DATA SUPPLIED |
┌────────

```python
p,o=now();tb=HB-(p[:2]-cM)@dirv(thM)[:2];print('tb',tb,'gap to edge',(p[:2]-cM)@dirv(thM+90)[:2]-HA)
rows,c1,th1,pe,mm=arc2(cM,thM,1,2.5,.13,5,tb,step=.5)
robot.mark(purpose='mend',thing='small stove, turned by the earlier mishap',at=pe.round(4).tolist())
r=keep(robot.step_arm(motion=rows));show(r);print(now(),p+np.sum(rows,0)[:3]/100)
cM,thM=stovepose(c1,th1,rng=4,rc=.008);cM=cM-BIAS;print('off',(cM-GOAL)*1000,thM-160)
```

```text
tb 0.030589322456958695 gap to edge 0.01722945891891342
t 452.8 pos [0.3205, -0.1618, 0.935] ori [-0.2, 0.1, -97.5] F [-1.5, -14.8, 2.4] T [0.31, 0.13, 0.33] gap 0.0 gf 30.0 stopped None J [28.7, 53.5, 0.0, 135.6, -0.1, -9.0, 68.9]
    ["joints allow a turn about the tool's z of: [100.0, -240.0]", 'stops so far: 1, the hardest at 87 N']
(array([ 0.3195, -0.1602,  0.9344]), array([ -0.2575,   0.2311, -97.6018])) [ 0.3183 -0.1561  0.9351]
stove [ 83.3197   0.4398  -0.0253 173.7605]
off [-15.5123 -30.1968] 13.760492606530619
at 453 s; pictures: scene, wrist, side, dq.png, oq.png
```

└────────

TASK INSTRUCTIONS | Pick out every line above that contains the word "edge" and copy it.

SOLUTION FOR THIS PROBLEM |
p,o=now();tb=HB-(p[:2]-cM)@dirv(thM)[:2];print('tb',tb,'gap to edge',(p[:2]-cM)@dirv(thM+90)[:2]-HA)
tb 0.030589322456958695 gap to edge 0.01722945891891342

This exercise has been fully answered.